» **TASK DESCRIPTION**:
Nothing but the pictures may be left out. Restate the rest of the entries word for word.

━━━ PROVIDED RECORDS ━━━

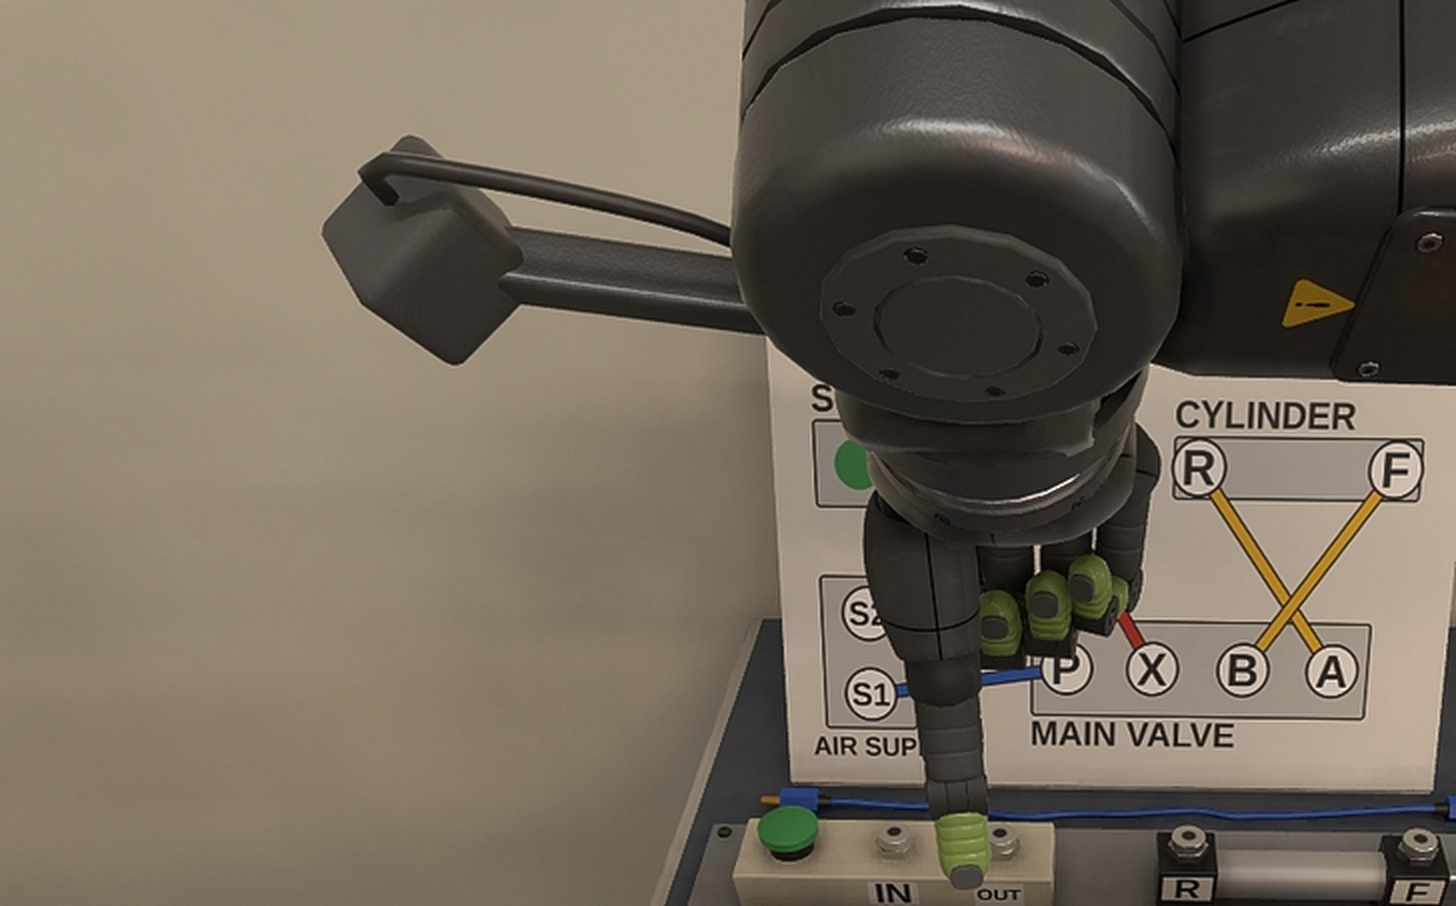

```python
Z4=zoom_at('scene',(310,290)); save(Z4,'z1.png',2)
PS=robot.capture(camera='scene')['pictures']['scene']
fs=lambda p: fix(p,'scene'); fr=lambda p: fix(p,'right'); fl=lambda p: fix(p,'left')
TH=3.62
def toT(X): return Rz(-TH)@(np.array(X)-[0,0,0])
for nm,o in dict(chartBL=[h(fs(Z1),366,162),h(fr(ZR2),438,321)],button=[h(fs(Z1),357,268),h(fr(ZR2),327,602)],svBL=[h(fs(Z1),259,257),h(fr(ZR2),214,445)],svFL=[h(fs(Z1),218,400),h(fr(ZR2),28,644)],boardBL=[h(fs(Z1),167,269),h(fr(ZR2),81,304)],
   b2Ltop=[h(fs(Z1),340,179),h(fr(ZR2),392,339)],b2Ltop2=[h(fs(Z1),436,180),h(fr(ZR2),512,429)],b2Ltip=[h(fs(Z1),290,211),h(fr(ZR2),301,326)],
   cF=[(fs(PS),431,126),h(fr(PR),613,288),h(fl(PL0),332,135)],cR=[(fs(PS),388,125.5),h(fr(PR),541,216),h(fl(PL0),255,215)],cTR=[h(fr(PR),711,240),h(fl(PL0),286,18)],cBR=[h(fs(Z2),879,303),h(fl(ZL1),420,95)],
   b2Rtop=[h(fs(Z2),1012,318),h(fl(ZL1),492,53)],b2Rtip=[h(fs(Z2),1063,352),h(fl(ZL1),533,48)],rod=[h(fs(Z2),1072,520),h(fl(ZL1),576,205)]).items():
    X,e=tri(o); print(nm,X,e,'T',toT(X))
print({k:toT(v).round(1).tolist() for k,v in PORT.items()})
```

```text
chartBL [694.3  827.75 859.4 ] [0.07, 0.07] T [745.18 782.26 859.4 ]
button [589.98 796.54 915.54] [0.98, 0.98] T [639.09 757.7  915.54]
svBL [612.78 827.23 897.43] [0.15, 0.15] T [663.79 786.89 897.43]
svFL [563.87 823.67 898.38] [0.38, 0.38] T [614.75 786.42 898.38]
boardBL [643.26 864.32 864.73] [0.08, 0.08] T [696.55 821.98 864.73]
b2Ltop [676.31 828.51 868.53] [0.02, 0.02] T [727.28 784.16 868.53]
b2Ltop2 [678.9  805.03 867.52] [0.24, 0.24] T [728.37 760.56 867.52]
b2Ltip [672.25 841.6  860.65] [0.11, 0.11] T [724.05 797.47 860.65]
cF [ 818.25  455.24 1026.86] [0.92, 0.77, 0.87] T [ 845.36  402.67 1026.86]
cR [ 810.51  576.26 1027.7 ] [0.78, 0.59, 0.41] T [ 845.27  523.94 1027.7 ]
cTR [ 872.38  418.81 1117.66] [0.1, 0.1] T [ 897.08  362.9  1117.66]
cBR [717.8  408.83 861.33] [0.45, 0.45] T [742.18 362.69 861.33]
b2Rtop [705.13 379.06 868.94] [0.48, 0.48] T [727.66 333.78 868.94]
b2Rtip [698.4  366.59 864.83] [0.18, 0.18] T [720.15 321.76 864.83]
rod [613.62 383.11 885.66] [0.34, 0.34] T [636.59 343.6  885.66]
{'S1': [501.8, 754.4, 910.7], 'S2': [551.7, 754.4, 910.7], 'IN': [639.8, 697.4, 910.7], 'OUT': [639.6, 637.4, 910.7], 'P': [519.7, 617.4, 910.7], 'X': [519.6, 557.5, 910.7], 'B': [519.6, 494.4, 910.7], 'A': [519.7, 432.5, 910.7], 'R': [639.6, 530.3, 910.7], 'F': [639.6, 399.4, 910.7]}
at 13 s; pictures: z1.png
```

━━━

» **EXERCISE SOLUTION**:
```python
Z4=zoom_at('scene',(310,290)); save(Z4,'z1.png',2)
PS=robot.capture(camera='scene')['pictures']['scene']
fs=lambda p: fix(p,'scene'); fr=lambda p: fix(p,'right'); fl=lambda p: fix(p,'left')
TH=3.62
def toT(X): return Rz(-TH)@(np.array(X)-[0,0,0])
for nm,o in dict(chartBL=[h(fs(Z1),366,162),h(fr(ZR2),438,321)],button=[h(fs(Z1),357,268),h(fr(ZR2),327,602)],svBL=[h(fs(Z1),259,257),h(fr(ZR2),214,445)],svFL=[h(fs(Z1),218,400),h(fr(ZR2),28,644)],boardBL=[h(fs(Z1),167,269),h(fr(ZR2),81,304)],
   b2Ltop=[h(fs(Z1),340,179),h(fr(ZR2),392,339)],b2Ltop2=[h(fs(Z1),436,180),h(fr(ZR2),512,429)],b2Ltip=[h(fs(Z1),290,211),h(fr(ZR2),301,326)],
   cF=[(fs(PS),431,126),h(fr(PR),613,288),h(fl(PL0),332,135)],cR=[(fs(PS),388,125.5),h(fr(PR),541,216),h(fl(PL0),255,215)],cTR=[h(fr(PR),711,240),h(fl(PL0),286,18)],cBR=[h(fs(Z2),879,303),h(fl(ZL1),420,95)],
   b2Rtop=[h(fs(Z2),1012,318),h(fl(ZL1),492,53)],b2Rtip=[h(fs(Z2),1063,352),h(fl(ZL1),533,48)],rod=[h(fs(Z2),1072,520),h(fl(ZL1),576,205)]).items():
    X,e=tri(o); print(nm,X,e,'T',toT(X))
print({k:toT(v).round(1).tolist() for k,v in PORT.items()})
```

```text
chartBL [694.3  827.75 859.4 ] [0.07, 0.07] T [745.18 782.26 859.4 ]
button [589.98 796.54 915.54] [0.98, 0.98] T [639.09 757.7  915.54]
svBL [612.78 827.23 897.43] [0.15, 0.15] T [663.79 786.89 897.43]
svFL [563.87 823.67 898.38] [0.38, 0.38] T [614.75 786.42 898.38]
boardBL [643.26 864.32 864.73] [0.08, 0.08] T [696.55 821.98 864.73]
b2Ltop [676.31 828.51 868.53] [0.02, 0.02] T [727.28 784.16 868.53]
b2Ltop2 [678.9  805.03 867.52] [0.24, 0.24] T [728.37 760.56 867.52]
b2Ltip [672.25 841.6  860.65] [0.11, 0.11] T [724.05 797.47 860.65]
cF [ 818.25  455.24 1026.86] [0.92, 0.77, 0.87] T [ 845.36  402.67 1026.86]
cR [ 810.51  576.26 1027.7 ] [0.78, 0.59, 0.41] T [ 845.27  523.94 1027.7 ]
cTR [ 872.38  418.81 1117.66] [0.1, 0.1] T [ 897.08  362.9  1117.66]
cBR [717.8  408.83 861.33] [0.45, 0.45] T [742.18 362.69 861.33]
b2Rtop [705.13 379.06 868.94] [0.48, 0.48] T [727.66 333.78 868.94]
b2Rtip [698.4  366.59 864.83] [0.18, 0.18] T [720.15 321.76 864.83]
rod [613.62 383.11 885.66] [0.34, 0.34] T [636.59 343.6  885.66]
{'S1': [501.8, 754.4, 910.7], 'S2': [551.7, 754.4, 910.7], 'IN': [639.8, 697.4, 910.7], 'OUT': [639.6, 637.4, 910.7], 'P': [519.7, 617.4, 910.7], 'X': [519.6, 557.5, 910.7], 'B': [519.6, 494.4, 910.7], 'A': [519.7, 432.5, 910.7], 'R': [639.6, 530.3, 910.7], 'F': [639.6, 399.4, 910.7]}
at 13 s; pictures: z1.png
```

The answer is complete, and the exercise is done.